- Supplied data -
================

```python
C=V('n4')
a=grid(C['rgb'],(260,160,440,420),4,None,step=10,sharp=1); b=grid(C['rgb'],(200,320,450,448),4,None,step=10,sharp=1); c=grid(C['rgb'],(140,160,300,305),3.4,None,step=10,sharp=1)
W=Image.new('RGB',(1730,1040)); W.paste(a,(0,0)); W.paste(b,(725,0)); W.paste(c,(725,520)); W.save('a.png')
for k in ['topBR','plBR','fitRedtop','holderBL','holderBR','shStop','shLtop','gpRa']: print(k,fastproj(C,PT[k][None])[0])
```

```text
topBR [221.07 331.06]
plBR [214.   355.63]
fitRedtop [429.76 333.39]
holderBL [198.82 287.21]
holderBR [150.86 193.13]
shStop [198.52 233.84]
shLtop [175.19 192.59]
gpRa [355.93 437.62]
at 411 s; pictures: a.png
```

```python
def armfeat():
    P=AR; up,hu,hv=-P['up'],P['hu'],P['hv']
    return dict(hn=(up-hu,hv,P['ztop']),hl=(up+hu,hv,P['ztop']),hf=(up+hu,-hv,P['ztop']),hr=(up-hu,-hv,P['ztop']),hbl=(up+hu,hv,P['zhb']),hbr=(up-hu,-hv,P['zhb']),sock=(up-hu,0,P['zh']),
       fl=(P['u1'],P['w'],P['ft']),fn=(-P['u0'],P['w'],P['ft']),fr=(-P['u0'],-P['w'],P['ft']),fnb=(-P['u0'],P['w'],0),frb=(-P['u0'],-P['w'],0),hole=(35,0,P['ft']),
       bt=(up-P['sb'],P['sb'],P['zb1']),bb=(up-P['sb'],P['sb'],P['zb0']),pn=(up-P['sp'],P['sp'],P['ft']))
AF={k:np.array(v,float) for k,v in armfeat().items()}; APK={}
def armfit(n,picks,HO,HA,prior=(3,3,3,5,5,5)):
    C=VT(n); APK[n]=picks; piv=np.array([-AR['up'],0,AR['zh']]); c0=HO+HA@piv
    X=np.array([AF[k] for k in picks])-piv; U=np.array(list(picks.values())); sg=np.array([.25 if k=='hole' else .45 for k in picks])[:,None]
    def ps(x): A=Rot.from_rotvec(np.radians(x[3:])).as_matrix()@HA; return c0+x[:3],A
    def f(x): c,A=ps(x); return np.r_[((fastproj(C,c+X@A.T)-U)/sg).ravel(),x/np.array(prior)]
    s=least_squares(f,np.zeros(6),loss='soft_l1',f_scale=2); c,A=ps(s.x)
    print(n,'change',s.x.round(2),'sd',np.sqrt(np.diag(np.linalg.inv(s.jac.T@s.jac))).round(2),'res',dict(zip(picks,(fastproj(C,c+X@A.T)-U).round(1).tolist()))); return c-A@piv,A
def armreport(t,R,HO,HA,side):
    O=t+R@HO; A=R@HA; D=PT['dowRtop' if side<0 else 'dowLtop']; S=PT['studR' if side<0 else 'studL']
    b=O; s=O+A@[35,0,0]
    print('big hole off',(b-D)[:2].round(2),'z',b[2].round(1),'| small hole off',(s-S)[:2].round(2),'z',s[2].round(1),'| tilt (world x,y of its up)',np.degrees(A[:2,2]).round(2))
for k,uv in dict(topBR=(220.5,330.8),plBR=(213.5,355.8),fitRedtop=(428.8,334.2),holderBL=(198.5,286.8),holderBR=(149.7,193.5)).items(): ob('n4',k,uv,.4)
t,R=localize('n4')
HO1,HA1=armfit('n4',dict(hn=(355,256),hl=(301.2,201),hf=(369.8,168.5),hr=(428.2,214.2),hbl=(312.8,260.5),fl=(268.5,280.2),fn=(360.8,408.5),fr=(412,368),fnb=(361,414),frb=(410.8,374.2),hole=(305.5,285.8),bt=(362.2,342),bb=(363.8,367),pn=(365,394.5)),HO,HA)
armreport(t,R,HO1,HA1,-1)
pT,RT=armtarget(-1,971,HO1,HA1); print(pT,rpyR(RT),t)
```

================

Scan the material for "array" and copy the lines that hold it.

AF={k:np.array(v,float) for k,v in armfeat().items()}; APK={}
    C=VT(n); APK[n]=picks; piv=np.array([-AR['up'],0,AR['zh']]); c0=HO+HA@piv
    X=np.array([AF[k] for k in picks])-piv; U=np.array(list(picks.values())); sg=np.array([.25 if k=='hole' else .45 for k in picks])[:,None]
    def f(x): c,A=ps(x); return np.r_[((fastproj(C,c+X@A.T)-U)/sg).ravel(),x/np.array(prior)]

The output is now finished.